Linha da vida
Bem, na verdade, acabo de sentar para escrever uma linha da vida que foi requisitada pela minha professora de psicologia, e me vi diante de um desafio sem tamanho. Em face desta inusitada situação pensei: não é possível, preciso dividir isso com alguém. O ISSO trata-se de um súbito gap de memória que pegou-me de surpresa.
Sempre achei que tinha uma ótima reserva de memórias da minha infância e adolescência. Já me gabei diversas vezes por lembrar que aos 3 anos eu tirei uma foto muito simpática com um bode e uma carroça no jardim de casa. Na época as tais carroças percorriam as ruas de casa em casa oferecendo o serviço. Aquela foto era coisa tradicional. E eu me lembro muito bem. Há ainda outro episódio em que, muito apertada, não cheguei ao banheiro e aliviei a bexiga no canteiro da garagem. Esse teve direito a foto também. Pois então, eu considerava a mim mesma quase uma prodígio em termos de memória. Eis o problema: isso é tudo. Tudo que recuperei da fase mais fofa, engraçada e adorável da minha linha da vida. É tão pouco que assusta.
Finalmente admito que essa minha linha está meio entediante. Estou pensando em incluir hoje, o dia em que me dei conta do quão inconsciente estou de como me tornei aquilo que sou. Esqueci muita coisa pelo caminho e isso pode ser bom por um lado, mas me faz sentir um tanto despida de história por outro. Não satisfeita, continuei a minha incansável busca por qualquer fragmento, qualquer detalhe e percebi que muitas das coisas que ainda trago comigo não são positivas. São inseguranças, frustrações e mágoas. Queria saber por que uma mínima parte de tudo que é bom permanece e por que a bagagem ruim insiste em não ficar pelo caminho.
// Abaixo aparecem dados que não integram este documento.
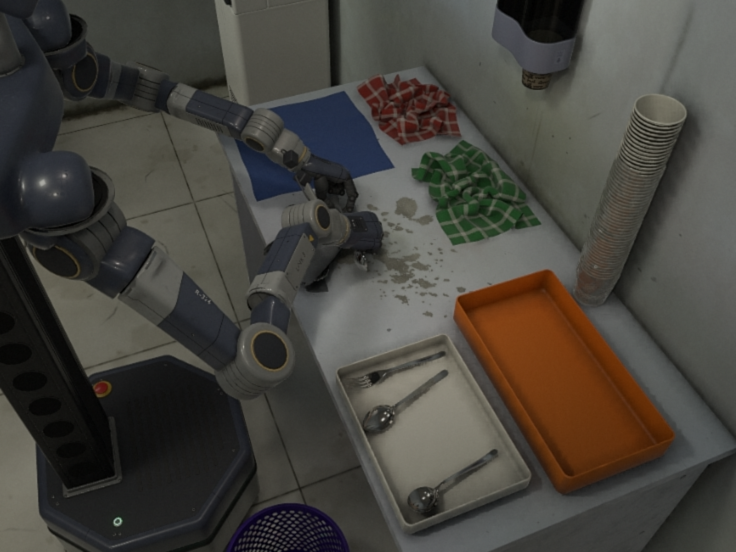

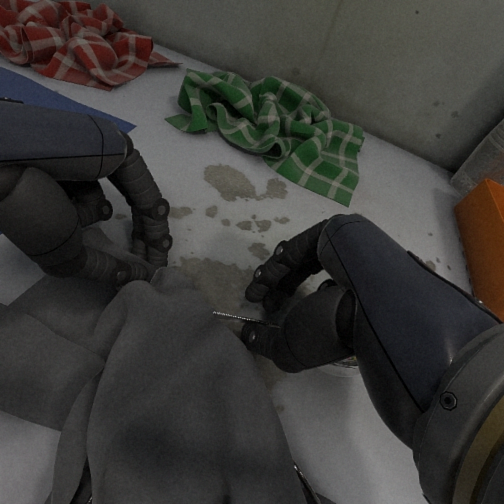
Eu penso muito sobre infância por causa do meu filho. Sempre que eu o observo e quando eu estou brincando com ele, desenhando, etc, eu fico absorvendo o momento pra nunca esquecer dele pequeno, de mim sentado no chão todo sujo, correndo com o carrinho ligado por barbante... eu tive uma infância muito rica e cada dia que passa eu percebo que só não perdi aquela essência porque ela sempre esteve aqui comigo e meu filho me ajudou a acessar toda essa memória, essa linha da vida toda se colou.
Tem coisas que eu confio mais no meu irmão gêmeo para lembrar porque, se por um lado eu lembro de X, ele lembra de X, Y, Z, cada detalhe que você ficaria chocada. Mas o Breno, desde pequeno, gosta de fazer exercícios de memória então é natural pra ele lembrar-se de tudo. É o jogo da linha da vida.
Mas a verdade é que fomos puxados por um sistema onde temos que crescer e desenvolver o mais prontamente possível para o mundo do mercado de trabalho e isso nos inibe pra caralho, nos tira todo o suco porque nos esprememos entre ser ou pretender ser e, na real, o lance é viver. Minha mãe e meu pai sempre valorizaram coisas que são muito cafonas hoje em dia, mas que são valores muito fortes em mim e um deles é cuidar da imaginação da criança, assim como eles povoaram minha vida de vinis, livros, pinturas, materiais de pintura e desenho, fizemos muitas viagens, andamos de barco, cavalgamos, jogamos tênis, tudo eles incluíam a mim e meus irmãos para aprender; e é isso que eu faço com o Ravi.
Dá uma sacudida aí na sua cabeça que uma hora deve explodir sua vida como um filme na sua cabeça; tenha coragem, deve ser um filme lindo com muito mais positividade do que você imagina.